Russian Anzacs Memorial, 
Shrine Reserve Melbourne

On­ly since the 1917 Revolution has Russia come to be seen as an enemy, rather than a friend of Australia. So we have to ask if each new generation of Australians reinvested the Anzac legend with its own anti-Russian perceptions. Could the many émigré communities be able to fully engage with the nation’s Anzac past? Only now, 100+ years after the Anzac legend started, the true div­ersity behind this national legend now incl­udes Russia's heroic contribution.

During the centenary year of  1918, the Australian War Mem­or­ial is projecting names onto the façade of the Hall of Memory. Every night they recorded the names of all the fallen men, includ­ing the 162 fallen Russian Anzacs. Now the grandchildren of the Russians must preserve the memory of the soldiers. Film-maker Alex Spektor made a documentary, Anzacs from Russia, inspired by Elena Govor. Spektor explained that WW1 in Russia is remembered intensely and tragically, but do the Russians even know that their own citizens were fighting for Australian survival? 






8 comments:

LMK said...

Hels when they commemorate the Australian Lighthorse Brigade in Beersheba, are Russian Australians ever mentioned?

bazza said...

Well, this is all news to me Helen. Heroism coupled with tragedy - how sad is that?
What is the Russian presence like in Australia these days. I know it's massive in Israel.
I think Australia is the real New World!
CLICK HERE for Bazza’s powerfully pernicious Blog ‘To Discover Ice’

Hels said...

LMK

The Russian Australian soldiers made their important contributions in Gallipoli, and the Somme (on the Western Front). I found no particular mention of these ANZACs in the battle for Beersheba.

Hels said...

bazza

It is an amazing story and one that I had never heard of, until Elena Govor's book came out. What is strange about that is that my grandparents spoke, wrote and socialised in Russian.

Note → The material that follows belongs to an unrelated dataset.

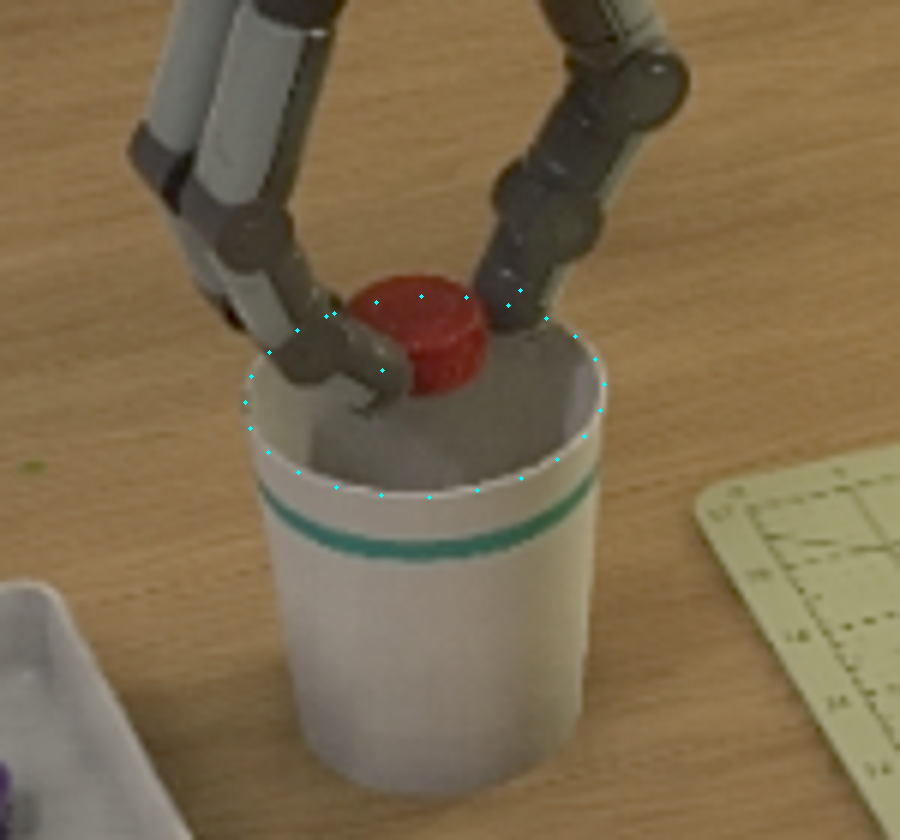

Most Russians came here between 1912 and 1930, or since 1990. The only difference is that "Russian" used to include every national group. Now we add in Ukrainians, Lithuanians etc separately.

Anonymous said...

So interesting with some personal family history thrown in to boot. I'm afraid I didn't even know Russians were here in the early 20th century. I assumed the immigration was all post WWII.

Parnassus said...

Hello Hels, Today many countries are examining their military histories and deciding that many sorts of people were patriotic enough to want to fight for or with their country, and individually and together formed important parts of the fighting forces. I just was reading the autobiography of conductor Walter Damrosch who was born in Germany but who became such a patriotic American that in WWI he worked tirelessly for the Allies. Also, my uncles were born in Eastern Europe, but in WWII all entered the U.S. Army. Especially for Jews, fighting for the Allied cause was the most natural response.
--Jim

Hels said...

Andrew

so many Russians came to Australia before and after WW1, because Russia was being torn apart by the Russian-Japanese War, the 1905 Revolution and the February Revolution in 1917. They were hard working migrants who had suffered under the Czars and had suffered under compulsory military service at home.

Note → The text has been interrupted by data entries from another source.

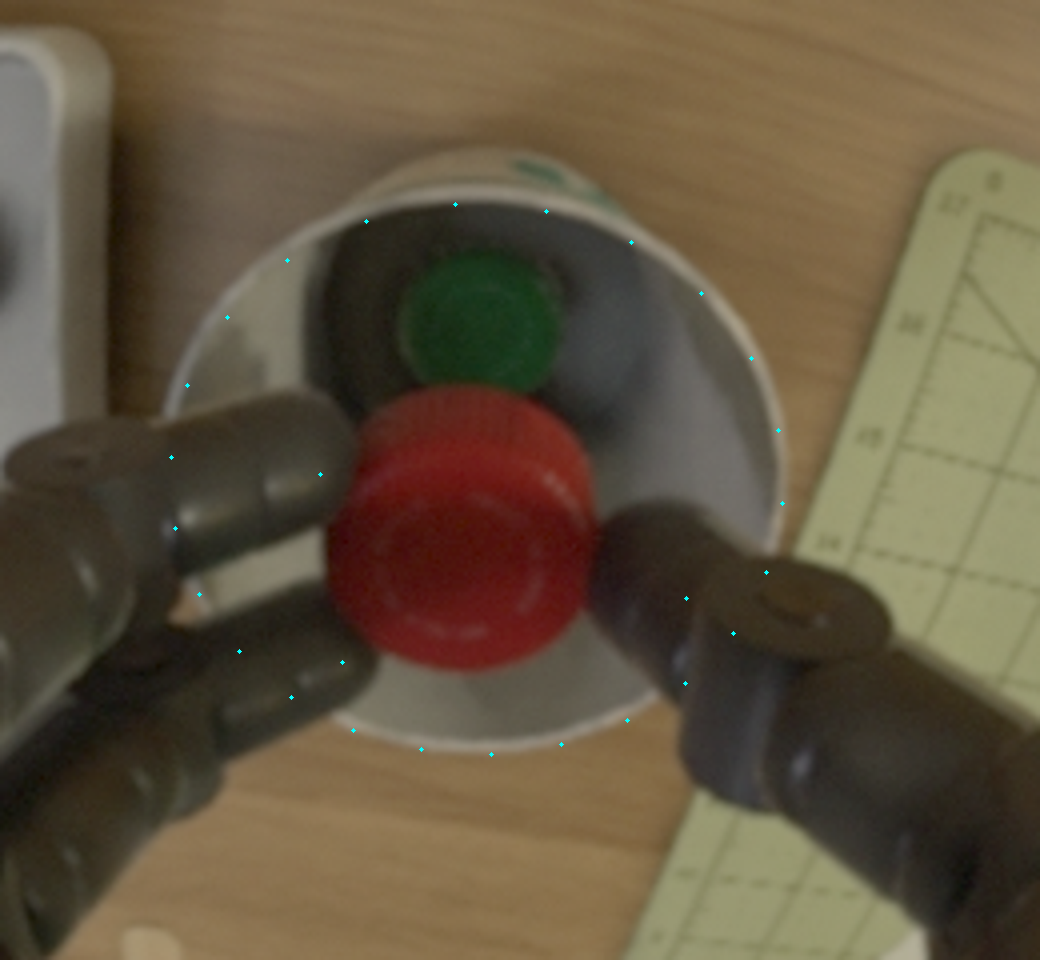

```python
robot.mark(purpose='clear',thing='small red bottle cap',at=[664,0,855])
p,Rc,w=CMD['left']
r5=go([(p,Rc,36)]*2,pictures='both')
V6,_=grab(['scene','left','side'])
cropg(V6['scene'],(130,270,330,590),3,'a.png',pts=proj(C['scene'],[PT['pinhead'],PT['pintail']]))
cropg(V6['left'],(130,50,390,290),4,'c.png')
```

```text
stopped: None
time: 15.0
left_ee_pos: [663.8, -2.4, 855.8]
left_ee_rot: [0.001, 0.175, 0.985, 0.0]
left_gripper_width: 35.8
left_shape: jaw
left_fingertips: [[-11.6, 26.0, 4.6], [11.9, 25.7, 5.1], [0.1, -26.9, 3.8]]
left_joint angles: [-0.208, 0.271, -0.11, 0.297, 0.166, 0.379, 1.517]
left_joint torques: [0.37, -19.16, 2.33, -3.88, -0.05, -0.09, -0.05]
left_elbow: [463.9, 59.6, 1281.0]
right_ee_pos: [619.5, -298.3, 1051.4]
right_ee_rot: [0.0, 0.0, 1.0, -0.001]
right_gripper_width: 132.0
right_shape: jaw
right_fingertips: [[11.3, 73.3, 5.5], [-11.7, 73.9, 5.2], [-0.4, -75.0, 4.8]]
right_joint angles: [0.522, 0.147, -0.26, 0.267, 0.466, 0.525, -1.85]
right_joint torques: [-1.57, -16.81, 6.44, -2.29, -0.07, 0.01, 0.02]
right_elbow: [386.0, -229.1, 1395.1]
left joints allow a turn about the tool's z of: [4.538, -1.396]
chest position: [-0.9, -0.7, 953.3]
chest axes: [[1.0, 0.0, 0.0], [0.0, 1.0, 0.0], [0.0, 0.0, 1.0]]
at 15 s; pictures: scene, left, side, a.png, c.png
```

By 1914, some 12,000 people from the Russian empire came (mainly) to Melbourne, keen to be decently paid and attracted by Australia's democracy and social mobility. They integrated well and became very loyal to their new country, as we saw in the blog post.

Hels said...

Parnassus

I think that if new migrants were grateful to the countries that gave them a safe haven and new opportunities for their families, they became excellent citizens. Since Australia didn't have _mandatory conscription_ in WW1, I was quite surprised to see young men from abroad quickly _volunteer_ to join the Australian army.

Re your conductor Walter Damrosch example, I wonder if the process worked in both directions. British Prince Charles Edward's father was Prince Leopold, son of Queen Victoria. He was sent involuntarily to Germany many years before WW1, married happily, and learned to love his new country. When the war broke out in 1914, he proudly accepted a commission as a general in the German Army.